Libération : Pourquoi rejeter la mise sous conditions de ressources des allocations familiales qui apparaît comme une mesure plus juste socialement ?

Louis Viannet : À trop vouloir écouter les hauts fonctionnaires des finances qui avaient déjà lancé Alain Juppé sur cette mauvaise piste, Lionel Jospin s’est pris les pieds dans le tapis. Il ne faut pas s’étonner que cela produise les mêmes effets. Tout est mauvais dans cette décision, la mesure et le principe.
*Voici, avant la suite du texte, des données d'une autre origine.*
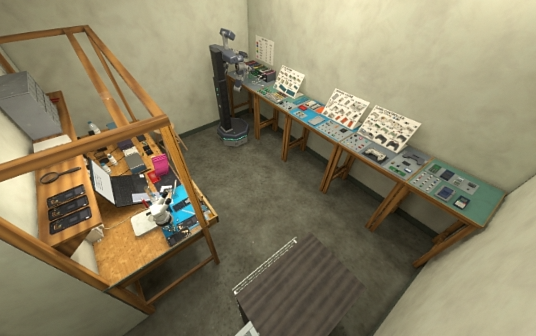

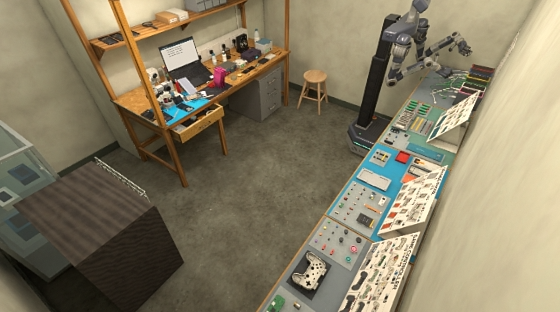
Faire la confusion entre politique familiale et redistribution des revenus ne peut conduire qu’à l’impasse. C’est de la responsabilité nationale d’impulser une politique familiale dynamique dont dépend l’avenir du pays. On ne peut pas à la fois déplorer les perspectives d’une prochaine diminution des forces vives et du déséquilibre actifs-retraités et mégoter sur la politique familiale. La redistribution nécessaire doit relever de la fiscalité, de la politique sociale, et non se réduire à un simple partage entre salariés. La mesure doit être annulée.